Opinion
(January Term, 1814.)
It is not essential to the validity of an indictment that it should be signed by the prosecuting officer.
THE defendant was convicted of perjury, and his counsel moved in arrest of judgment because the indictment was signed by William Miller for H. G. Burton, Attorney-General.
An indictment is an accusation found by an inquest of twelve or more lawful jurors upon their oaths. The law has prescribed certain forms in which such accusations shall be drawn, and will not allow any citizen to be punished unless such precision is observed. That they should be sanctioned by the finding of a grand jury, and signed by their foreman, as the best evidence of being so found, is essential to their validity; but neither the common law nor any statute that we know of requires them to be signed by the Attorney-General. An indictment legally framed, in other respects, would not be bad by not being signed by the prosecuting officer.

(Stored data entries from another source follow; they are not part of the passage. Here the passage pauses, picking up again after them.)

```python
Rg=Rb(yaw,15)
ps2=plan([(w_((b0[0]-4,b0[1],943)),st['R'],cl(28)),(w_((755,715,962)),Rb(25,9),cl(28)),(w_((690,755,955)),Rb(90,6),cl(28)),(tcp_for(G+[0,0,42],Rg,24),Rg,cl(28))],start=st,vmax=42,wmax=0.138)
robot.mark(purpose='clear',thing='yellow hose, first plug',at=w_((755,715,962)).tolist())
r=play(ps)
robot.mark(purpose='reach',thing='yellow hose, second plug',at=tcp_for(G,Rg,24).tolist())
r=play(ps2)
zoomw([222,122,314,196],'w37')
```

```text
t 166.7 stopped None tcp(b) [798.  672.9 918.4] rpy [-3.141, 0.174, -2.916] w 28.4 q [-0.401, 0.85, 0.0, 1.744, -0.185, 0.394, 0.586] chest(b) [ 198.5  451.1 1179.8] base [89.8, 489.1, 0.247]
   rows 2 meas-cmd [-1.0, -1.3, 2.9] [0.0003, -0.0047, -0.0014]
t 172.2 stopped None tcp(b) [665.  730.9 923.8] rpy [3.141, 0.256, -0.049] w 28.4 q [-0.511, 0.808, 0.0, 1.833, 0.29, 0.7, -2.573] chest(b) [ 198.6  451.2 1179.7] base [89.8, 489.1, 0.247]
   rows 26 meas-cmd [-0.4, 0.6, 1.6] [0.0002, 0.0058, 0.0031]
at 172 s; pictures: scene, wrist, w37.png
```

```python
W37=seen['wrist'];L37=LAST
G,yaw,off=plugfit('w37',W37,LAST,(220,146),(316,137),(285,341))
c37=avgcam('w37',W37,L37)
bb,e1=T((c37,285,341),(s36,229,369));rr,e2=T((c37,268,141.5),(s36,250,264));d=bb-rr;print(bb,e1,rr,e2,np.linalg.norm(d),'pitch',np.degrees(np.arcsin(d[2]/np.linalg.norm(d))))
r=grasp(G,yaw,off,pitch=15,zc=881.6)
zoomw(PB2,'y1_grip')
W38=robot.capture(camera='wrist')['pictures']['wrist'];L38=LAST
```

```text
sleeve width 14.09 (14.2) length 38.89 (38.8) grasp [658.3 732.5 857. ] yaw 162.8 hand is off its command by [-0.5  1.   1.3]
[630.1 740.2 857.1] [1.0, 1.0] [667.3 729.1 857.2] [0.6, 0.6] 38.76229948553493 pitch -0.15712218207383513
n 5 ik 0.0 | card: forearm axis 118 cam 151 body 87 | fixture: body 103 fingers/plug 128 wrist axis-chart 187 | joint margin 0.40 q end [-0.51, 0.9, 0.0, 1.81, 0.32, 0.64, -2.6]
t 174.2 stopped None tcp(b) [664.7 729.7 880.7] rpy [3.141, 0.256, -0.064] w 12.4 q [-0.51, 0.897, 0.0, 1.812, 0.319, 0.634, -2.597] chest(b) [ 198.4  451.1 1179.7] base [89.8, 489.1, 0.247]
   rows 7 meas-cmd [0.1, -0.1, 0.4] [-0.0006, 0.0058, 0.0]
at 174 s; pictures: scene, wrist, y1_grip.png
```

NOTE. — It seems that the grand jury's returning a bill into court, and their publicly rendering their verdict on it in the form, "a true bill," and its being recorded or filed amongst the records of the court, makes it effectual; and the want of the foreman's name to it will not invalidate it. S. v. Calhoun, 18 N.C. 374; S. v. Guilford, 49 N.C. 83.
Cited: S. v. Shemwell, 180 N.C. 719.